Extravagant Mary Poppins holds court at Blumenthal
Posted on 28 Aug 2010 by Michael J. Solender
Long before ABC’s Supernanny, Jo Frost, was sending pint-sized terrors to the naughty spot, Helen Lyndon Goff aka P.L. Travers of Queensland, Australia had other ideas of how troublesome tots and their equally wayward parents could be whipped into shape. Travers answer to the proper British turn-of-the-century house in disarray was the bustle bobbing, umbrella toting, omniscience of London’s own uber-nanny, Mary Poppins.
When Travers introduced the world to Poppins through a series of children’s novels published beginning in 1934, she could hardly imagine her acerbic and slightly mystical protagonist would capture the hearts of millions of children across the pond. I, along with scores of baby-boomers, came to know Poppins through her iconic portrayal by Julie Andrews in the 1964 Disney film classic, Mary Poppins.
Some forty years later, with the full force of Leviathan merchandising and corporate bankrolling behind the brand, Disney struck again bringing Poppins alive onstage on Broadway where she has enjoyed both box office and critical success ever since. Queen City residents can thank Cameron Mackintosh, the venerable Broadway producer, for the current over-the top performance by the touring company at the Blumenthal. This show brings many of the West-End ensemble to the stage for an evening of Cockney accents, elaborate staging, and resplendent costumes all surrounding a tepid plot-line that serves as a mere backdrop for whimsical and ever familiar show tunes.

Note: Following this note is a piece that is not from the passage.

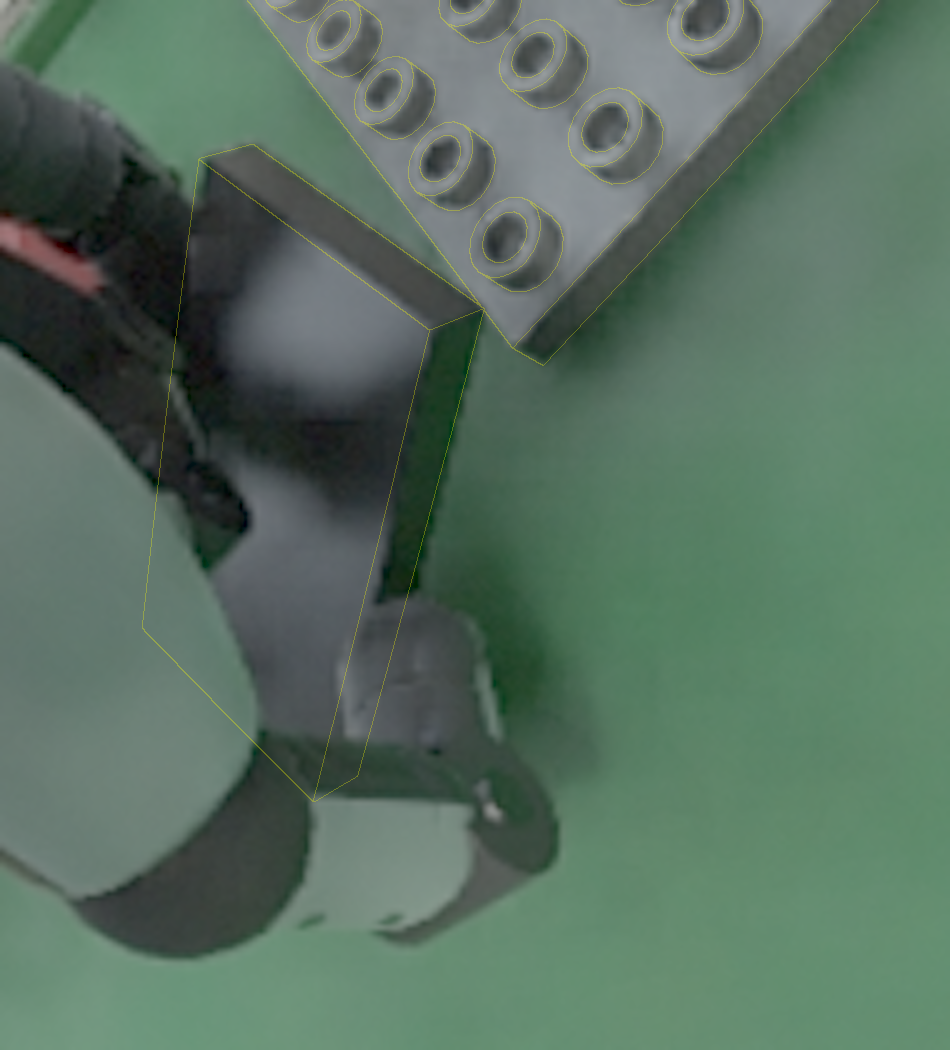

The Blumenthal was overflowing with families Friday evening. Suburban grade-schoolers were in their finest evening wear. Little girls sported taffy colored dresses, hair bows the circumference of their owner’s heads and heels that were the cause of more than one tumble in the lobby. No matter, they were there to witness their first Broadway show, and what a show it was.
From the opening Chim Chim Cher-ee to the closing Supercalifragilisticexpiaidocious encore medley, the brilliantly constructed ensemble cast maintained an energy level that was just slightly below uncontrollable frenzy. The plot is as indicated, thin; Poppins (Caroline Sheen — as self billed, is practically perfect in every way) appears on the scene of the not-so-tightly controlled household of George (Laird Mackintosh) and Winifred (Blythe Wilson) Banks in a last ditch attempt to restore order and joy into the chaotic and too tightly wound family.

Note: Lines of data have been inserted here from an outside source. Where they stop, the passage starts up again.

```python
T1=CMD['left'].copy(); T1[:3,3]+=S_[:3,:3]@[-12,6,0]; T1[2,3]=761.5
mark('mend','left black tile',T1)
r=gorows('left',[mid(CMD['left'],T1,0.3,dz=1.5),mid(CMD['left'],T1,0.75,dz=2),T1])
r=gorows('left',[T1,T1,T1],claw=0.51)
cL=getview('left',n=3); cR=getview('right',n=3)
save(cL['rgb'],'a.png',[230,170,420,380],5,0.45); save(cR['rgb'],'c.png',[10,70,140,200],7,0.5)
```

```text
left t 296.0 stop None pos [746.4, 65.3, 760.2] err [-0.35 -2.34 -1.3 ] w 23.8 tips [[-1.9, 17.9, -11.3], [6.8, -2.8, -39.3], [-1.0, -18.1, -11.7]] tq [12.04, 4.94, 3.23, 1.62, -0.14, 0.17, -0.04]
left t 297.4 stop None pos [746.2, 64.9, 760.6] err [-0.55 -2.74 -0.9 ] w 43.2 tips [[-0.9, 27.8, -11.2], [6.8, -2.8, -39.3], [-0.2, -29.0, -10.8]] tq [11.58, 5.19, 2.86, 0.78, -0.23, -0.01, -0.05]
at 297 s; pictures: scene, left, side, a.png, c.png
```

The near three hour performance suffers slightly from peaking too early as the true show stopper comes early in act one with Jolly Holiday. Bert, in a polished and never restrained performance by Dominic Roberts, leads the cast of statuary and park patrons in explaining through song and dance the powers of MP to the Banks children, deftly played by Camille Mancuso and Talon Ackerman. The shift from a flatly lit almost black and white stage to one in brilliant color, screaming with bold primary hues through the course of this number was mesmerizing.

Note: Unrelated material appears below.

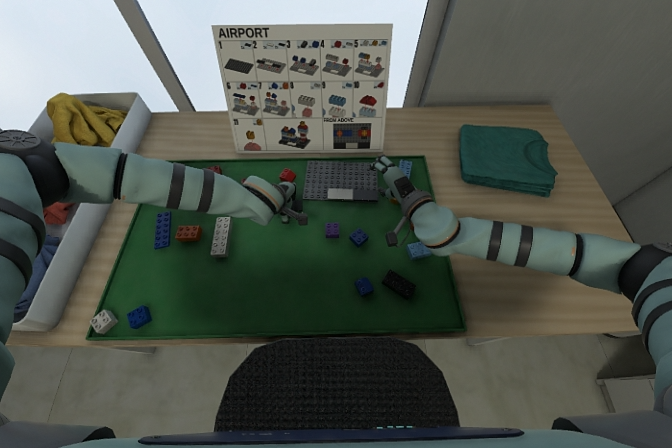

The shifting, rolling and collapsible sets transformed the proscenium stage to 17 Cherry Tree Lane with remarkable ease and detail. The kitchen scene where Sheen truly shines in administering A Spoonful of Sugar to the children after a calamitous episode is another act one highlight. The Bank’s household help, Mrs. Brill (Rachel Izen) and Robertson Ay (Dennis Moench) are a perfectly paired comic team that offer set ups to Sheen’s straight laced punch line deliveries.
Act two tries mightily to recapture the energy of the show’s first half and with the sublimely wicked and high octane Brimstone and Treacle performance of Ellen Harvey’s Miss Andrew, they nearly pull it off. Alas the show’s final hour runs low on batteries and relies more on the wizardry of Sheen who floats in and out of scenes with her magical umbrella. Credit to Roberts who leads the Step and Time dance number close to the enthusiasm seen in act one including a tribute to Fred Astaire where he dances literally while climbing all around the stage, including tap dancing while suspended upside down some thirty feet in the air.
A fine ensemble cast, strong voices all, round out a very entertaining evening that is just short of magical in its waning conclusion.
The set design, lighting and special effects take this production to the edge, leaving the children wide eyed and their parents content that their splurge on show tickets was worth the expenditure. This Mary Poppins proves that anything can happen and it usually does.
The Blumenthal Performing Arts Center Hosts Mary Poppins at the Belk Theater as part of their Broadway Lights Series through September 19. Info at: http://www.blumenthalcenter.org/
Did the actors do a good job or not? Could they dance? Your review left a lot of questions unanswered. I come here looking to hear how the performance was, not a summary of what they’re doing. I already know the story.